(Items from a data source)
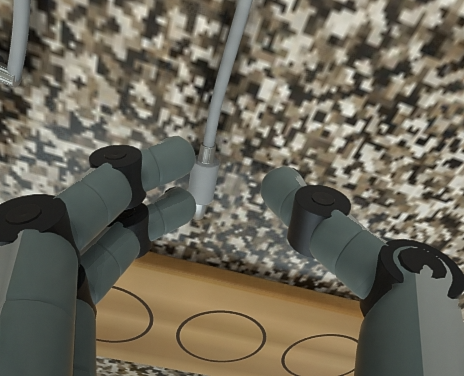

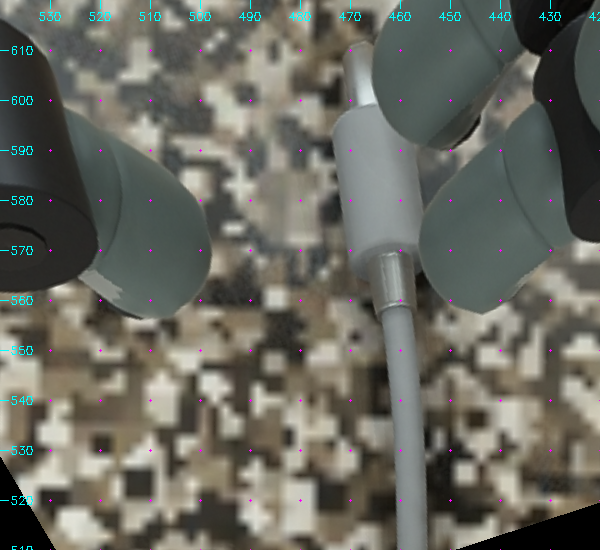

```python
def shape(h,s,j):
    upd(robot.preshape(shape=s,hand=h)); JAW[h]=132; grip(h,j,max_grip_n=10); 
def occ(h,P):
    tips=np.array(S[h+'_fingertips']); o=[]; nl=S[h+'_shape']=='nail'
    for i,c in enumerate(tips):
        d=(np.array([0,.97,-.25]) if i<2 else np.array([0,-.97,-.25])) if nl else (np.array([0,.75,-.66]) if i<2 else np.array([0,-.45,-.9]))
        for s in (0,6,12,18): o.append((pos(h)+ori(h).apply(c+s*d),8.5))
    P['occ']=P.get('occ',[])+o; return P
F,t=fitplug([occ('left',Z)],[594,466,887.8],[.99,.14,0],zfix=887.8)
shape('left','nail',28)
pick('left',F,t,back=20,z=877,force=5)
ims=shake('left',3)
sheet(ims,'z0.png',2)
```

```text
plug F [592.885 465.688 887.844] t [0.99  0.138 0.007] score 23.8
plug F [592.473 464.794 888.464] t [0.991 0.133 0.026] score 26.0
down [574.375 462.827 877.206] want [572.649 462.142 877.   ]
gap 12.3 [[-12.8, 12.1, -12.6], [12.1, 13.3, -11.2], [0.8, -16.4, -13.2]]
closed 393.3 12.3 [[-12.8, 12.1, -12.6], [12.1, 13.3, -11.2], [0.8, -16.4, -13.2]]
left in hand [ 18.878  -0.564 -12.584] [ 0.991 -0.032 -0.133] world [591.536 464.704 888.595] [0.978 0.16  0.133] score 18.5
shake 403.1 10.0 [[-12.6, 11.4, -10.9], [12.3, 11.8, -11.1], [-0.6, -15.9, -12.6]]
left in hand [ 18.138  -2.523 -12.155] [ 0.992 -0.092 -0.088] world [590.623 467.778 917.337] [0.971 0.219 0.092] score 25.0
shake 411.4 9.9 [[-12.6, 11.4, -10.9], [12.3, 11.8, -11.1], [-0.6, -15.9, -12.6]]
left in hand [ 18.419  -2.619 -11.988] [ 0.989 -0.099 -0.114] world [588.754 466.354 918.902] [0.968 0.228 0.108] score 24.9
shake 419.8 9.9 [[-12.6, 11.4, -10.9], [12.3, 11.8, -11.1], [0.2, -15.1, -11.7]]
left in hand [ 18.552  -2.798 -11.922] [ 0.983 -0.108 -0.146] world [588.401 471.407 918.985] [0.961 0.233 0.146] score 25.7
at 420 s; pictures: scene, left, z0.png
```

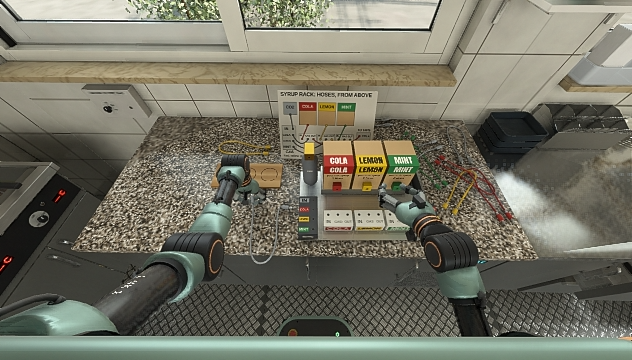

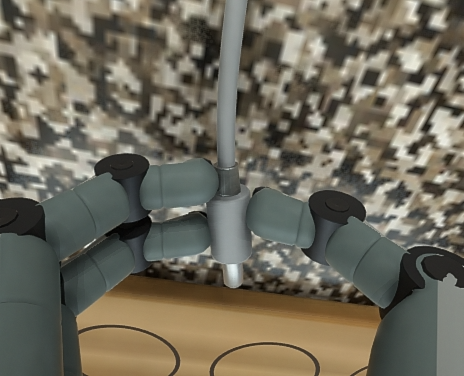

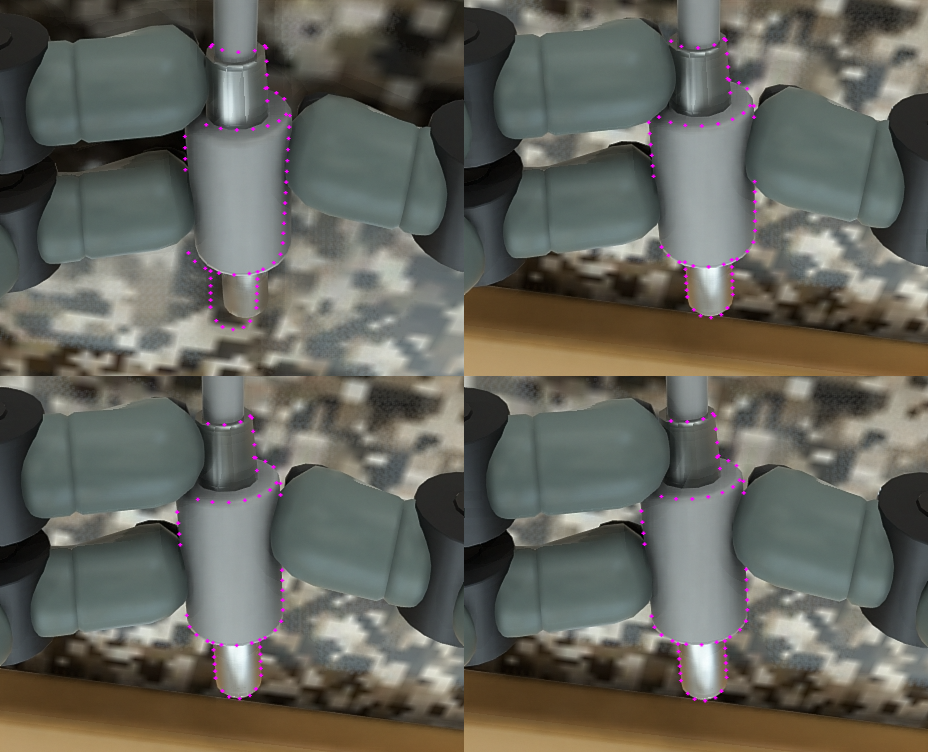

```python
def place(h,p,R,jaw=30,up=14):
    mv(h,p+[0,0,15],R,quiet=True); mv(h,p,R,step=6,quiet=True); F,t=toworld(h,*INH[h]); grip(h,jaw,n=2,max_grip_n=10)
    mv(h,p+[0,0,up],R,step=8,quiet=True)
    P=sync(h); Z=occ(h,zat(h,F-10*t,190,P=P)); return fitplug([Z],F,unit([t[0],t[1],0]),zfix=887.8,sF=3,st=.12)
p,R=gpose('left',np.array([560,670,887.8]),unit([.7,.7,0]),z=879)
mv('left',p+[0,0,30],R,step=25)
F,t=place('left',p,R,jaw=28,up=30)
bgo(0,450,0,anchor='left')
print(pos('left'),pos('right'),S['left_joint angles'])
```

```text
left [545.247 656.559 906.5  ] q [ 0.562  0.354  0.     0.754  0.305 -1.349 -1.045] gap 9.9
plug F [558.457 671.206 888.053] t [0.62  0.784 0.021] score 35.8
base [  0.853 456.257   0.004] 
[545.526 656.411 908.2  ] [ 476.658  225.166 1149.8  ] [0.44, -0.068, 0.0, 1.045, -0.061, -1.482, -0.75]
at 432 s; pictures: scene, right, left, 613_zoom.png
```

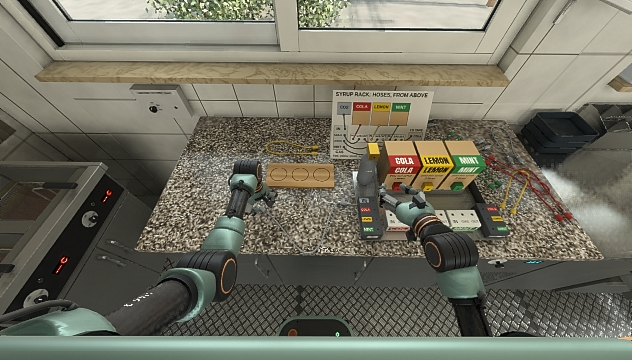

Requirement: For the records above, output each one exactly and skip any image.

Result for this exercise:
```python
def shape(h,s,j):
    upd(robot.preshape(shape=s,hand=h)); JAW[h]=132; grip(h,j,max_grip_n=10); 
def occ(h,P):
    tips=np.array(S[h+'_fingertips']); o=[]; nl=S[h+'_shape']=='nail'
    for i,c in enumerate(tips):
        d=(np.array([0,.97,-.25]) if i<2 else np.array([0,-.97,-.25])) if nl else (np.array([0,.75,-.66]) if i<2 else np.array([0,-.45,-.9]))
        for s in (0,6,12,18): o.append((pos(h)+ori(h).apply(c+s*d),8.5))
    P['occ']=P.get('occ',[])+o; return P
F,t=fitplug([occ('left',Z)],[594,466,887.8],[.99,.14,0],zfix=887.8)
shape('left','nail',28)
pick('left',F,t,back=20,z=877,force=5)
ims=shake('left',3)
sheet(ims,'z0.png',2)
```

```text
plug F [592.885 465.688 887.844] t [0.99  0.138 0.007] score 23.8
plug F [592.473 464.794 888.464] t [0.991 0.133 0.026] score 26.0
down [574.375 462.827 877.206] want [572.649 462.142 877.   ]
gap 12.3 [[-12.8, 12.1, -12.6], [12.1, 13.3, -11.2], [0.8, -16.4, -13.2]]
closed 393.3 12.3 [[-12.8, 12.1, -12.6], [12.1, 13.3, -11.2], [0.8, -16.4, -13.2]]
left in hand [ 18.878  -0.564 -12.584] [ 0.991 -0.032 -0.133] world [591.536 464.704 888.595] [0.978 0.16  0.133] score 18.5
shake 403.1 10.0 [[-12.6, 11.4, -10.9], [12.3, 11.8, -11.1], [-0.6, -15.9, -12.6]]
left in hand [ 18.138  -2.523 -12.155] [ 0.992 -0.092 -0.088] world [590.623 467.778 917.337] [0.971 0.219 0.092] score 25.0
shake 411.4 9.9 [[-12.6, 11.4, -10.9], [12.3, 11.8, -11.1], [-0.6, -15.9, -12.6]]
left in hand [ 18.419  -2.619 -11.988] [ 0.989 -0.099 -0.114] world [588.754 466.354 918.902] [0.968 0.228 0.108] score 24.9
shake 419.8 9.9 [[-12.6, 11.4, -10.9], [12.3, 11.8, -11.1], [0.2, -15.1, -11.7]]
left in hand [ 18.552  -2.798 -11.922] [ 0.983 -0.108 -0.146] world [588.401 471.407 918.985] [0.961 0.233 0.146] score 25.7
at 420 s; pictures: scene, left, z0.png
```




```python
def place(h,p,R,jaw=30,up=14):
    mv(h,p+[0,0,15],R,quiet=True); mv(h,p,R,step=6,quiet=True); F,t=toworld(h,*INH[h]); grip(h,jaw,n=2,max_grip_n=10)
    mv(h,p+[0,0,up],R,step=8,quiet=True)
    P=sync(h); Z=occ(h,zat(h,F-10*t,190,P=P)); return fitplug([Z],F,unit([t[0],t[1],0]),zfix=887.8,sF=3,st=.12)
p,R=gpose('left',np.array([560,670,887.8]),unit([.7,.7,0]),z=879)
mv('left',p+[0,0,30],R,step=25)
F,t=place('left',p,R,jaw=28,up=30)
bgo(0,450,0,anchor='left')
print(pos('left'),pos('right'),S['left_joint angles'])
```

```text
left [545.247 656.559 906.5  ] q [ 0.562  0.354  0.     0.754  0.305 -1.349 -1.045] gap 9.9
plug F [558.457 671.206 888.053] t [0.62  0.784 0.021] score 35.8
base [  0.853 456.257   0.004] 
[545.526 656.411 908.2  ] [ 476.658  225.166 1149.8  ] [0.44, -0.068, 0.0, 1.045, -0.061, -1.482, -0.75]
at 432 s; pictures: scene, right, left, 613_zoom.png
```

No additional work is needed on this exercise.